Московская сага. Тюрьма и мир - [3]
Теоретически Кирилл мог в любой момент купить билет и отправиться на «материк». В Москве и в области его как пораженца, конечно, не прописали бы, однако можно было, опять же теоретически, устроиться на жилье за сто первым километром. Практически, однако, он сделать этого не мог, и не только потому, что цена билета казалась астрономической (и отец, и сестра, конечно, немедленно бы выслали эту сумму, 3500 рублей), а в основном потому, что возврат к прошлому казался ему чем-то совершенно противоестественным, сродни входу в какие-нибудь гобеленовые пасторали.

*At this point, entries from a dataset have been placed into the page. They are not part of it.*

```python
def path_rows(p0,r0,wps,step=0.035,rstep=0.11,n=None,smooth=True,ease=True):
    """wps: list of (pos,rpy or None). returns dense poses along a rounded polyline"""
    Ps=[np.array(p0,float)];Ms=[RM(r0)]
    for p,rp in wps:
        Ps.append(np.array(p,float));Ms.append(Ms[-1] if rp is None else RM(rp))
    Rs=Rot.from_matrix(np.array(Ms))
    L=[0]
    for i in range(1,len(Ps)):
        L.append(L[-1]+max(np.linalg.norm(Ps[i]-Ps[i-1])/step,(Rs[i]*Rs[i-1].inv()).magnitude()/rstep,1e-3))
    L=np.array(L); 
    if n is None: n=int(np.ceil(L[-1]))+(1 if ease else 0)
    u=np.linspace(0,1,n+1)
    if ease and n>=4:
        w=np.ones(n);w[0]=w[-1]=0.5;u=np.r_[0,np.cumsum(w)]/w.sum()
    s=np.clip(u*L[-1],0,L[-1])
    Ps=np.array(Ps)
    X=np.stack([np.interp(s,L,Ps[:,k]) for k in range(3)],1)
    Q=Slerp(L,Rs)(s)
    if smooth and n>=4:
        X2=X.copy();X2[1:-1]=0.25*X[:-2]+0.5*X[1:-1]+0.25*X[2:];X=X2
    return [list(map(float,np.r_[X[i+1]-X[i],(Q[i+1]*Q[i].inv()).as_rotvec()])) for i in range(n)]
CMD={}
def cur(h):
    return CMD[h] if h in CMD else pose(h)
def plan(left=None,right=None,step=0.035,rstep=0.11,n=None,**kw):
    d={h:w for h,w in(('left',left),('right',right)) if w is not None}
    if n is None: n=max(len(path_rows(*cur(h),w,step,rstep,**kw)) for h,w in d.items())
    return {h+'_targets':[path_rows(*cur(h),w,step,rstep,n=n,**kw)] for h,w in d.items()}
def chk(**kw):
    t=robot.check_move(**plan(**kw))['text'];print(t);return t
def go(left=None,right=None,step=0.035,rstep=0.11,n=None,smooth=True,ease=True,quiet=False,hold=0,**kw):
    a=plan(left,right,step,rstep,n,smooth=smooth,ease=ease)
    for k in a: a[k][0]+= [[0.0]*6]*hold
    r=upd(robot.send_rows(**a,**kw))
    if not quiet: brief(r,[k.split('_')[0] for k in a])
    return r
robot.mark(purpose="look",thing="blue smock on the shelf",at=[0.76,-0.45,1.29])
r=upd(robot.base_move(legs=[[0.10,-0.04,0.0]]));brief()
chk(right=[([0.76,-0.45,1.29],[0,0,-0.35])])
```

Нине и родителям он написал, что, конечно же, приедет, но только не сейчас, потому что сейчас еще не время. Какое время, он не уточнил, и в Москве переполошились: неужели будет высиживать все пять лет поражения в правах? Между тем по Магадану шла так называемая вторая волна. Арестовывали тех, кто только что вышел по истечении сроков на так называемую волю. Кирилл спокойно ждал своей очереди. Укоренившись уже в христианстве, он видел больше естественности в общем страдании, чем в радости отдельных везунков. Он и себя считал везунком со своей отдельной комнатой. Наслаждался каждой минутой так называемой воли, которую он в уме все еще полагал не волей, а расконвоированностью, восхищался любым заходом в магазин или в парикмахерскую, не говоря уже о кино или библиотеке, однако вот уже полтора «свободных» года прошли, а он все еще почти подсознательно пристыживал себя за то, что так нагло удалось «придуриться», «закосить», в глубине души, а особенно в снах, считая, что естественное место страждущего человека не в вольном буфете с пряниками, а в этапных колоннах, влекущихся к медленной гибели. Он помнил, что богатому трудно войти в Царствие Небесное, и полагал себя теперь богатым.
На всю Колыму, на весь миллионный каторжный край, наверное, не было ни одного экземпляра Библии. «Вольнягу» за такую крамолу неизбежно поперли бы из Дальстроя, а то и взяли бы под замок, что касается зека, тот был бы без задержки отправлен в шахты Первого управления, то есть на уран.
И все-таки кое-где по баракам среди Кирилловых друзей циркулировали плоды лагерного творчества, крохотные, на полладони, книжечки, сброшюрованные иголкой с ниткой, крытые мешковиной или обрывком одеяла, в которые чернильным карандашом новообращенные христиане записывали все, что помнили из Священного писания, обрывки молитв или просто пересказ деяний Иисуса, все, что удалось им спасти в памяти из добольшевистского детства или из литературы, все, что как-то протащилось сквозь три десятка лет безбожной жизни и их собственного атеистического, как они теперь полагали, бреда.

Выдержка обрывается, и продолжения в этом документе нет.